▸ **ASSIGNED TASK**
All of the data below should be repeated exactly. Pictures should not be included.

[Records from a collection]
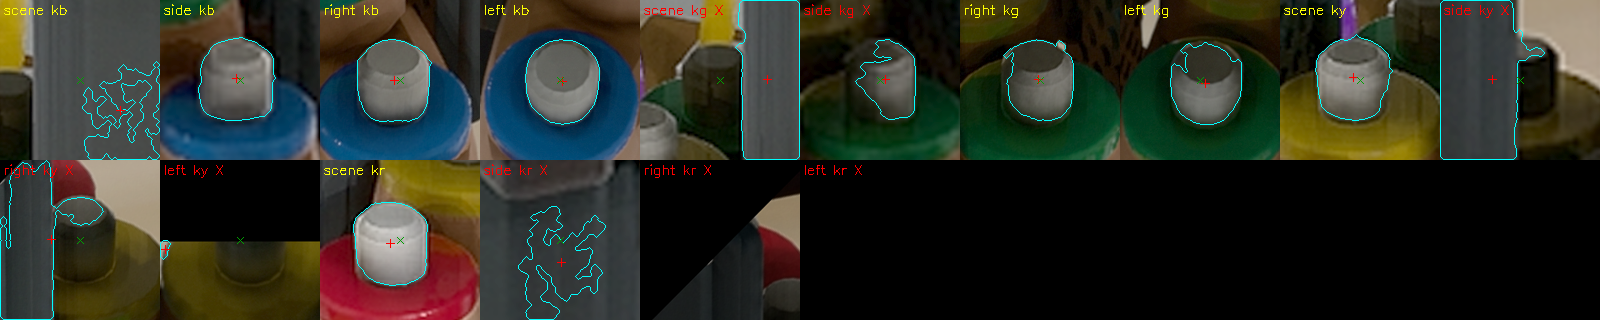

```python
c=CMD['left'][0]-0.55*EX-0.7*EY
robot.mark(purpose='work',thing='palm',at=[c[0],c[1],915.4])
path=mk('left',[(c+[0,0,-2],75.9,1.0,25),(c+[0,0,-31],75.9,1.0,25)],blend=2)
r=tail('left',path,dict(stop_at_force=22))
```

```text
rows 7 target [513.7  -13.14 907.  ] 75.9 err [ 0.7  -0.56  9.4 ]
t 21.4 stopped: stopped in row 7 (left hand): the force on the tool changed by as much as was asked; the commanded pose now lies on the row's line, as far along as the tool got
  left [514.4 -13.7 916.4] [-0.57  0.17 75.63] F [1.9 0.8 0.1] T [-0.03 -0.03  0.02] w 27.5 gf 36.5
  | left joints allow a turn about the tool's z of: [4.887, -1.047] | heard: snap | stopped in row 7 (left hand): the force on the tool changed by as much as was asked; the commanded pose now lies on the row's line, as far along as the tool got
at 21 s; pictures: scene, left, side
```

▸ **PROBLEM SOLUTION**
```python
c=CMD['left'][0]-0.55*EX-0.7*EY
robot.mark(purpose='work',thing='palm',at=[c[0],c[1],915.4])
path=mk('left',[(c+[0,0,-2],75.9,1.0,25),(c+[0,0,-31],75.9,1.0,25)],blend=2)
r=tail('left',path,dict(stop_at_force=22))
```

```text
rows 7 target [513.7  -13.14 907.  ] 75.9 err [ 0.7  -0.56  9.4 ]
t 21.4 stopped: stopped in row 7 (left hand): the force on the tool changed by as much as was asked; the commanded pose now lies on the row's line, as far along as the tool got
  left [514.4 -13.7 916.4] [-0.57  0.17 75.63] F [1.9 0.8 0.1] T [-0.03 -0.03  0.02] w 27.5 gf 36.5
  | left joints allow a turn about the tool's z of: [4.887, -1.047] | heard: snap | stopped in row 7 (left hand): the force on the tool changed by as much as was asked; the commanded pose now lies on the row's line, as far along as the tool got
at 21 s; pictures: scene, left, side
```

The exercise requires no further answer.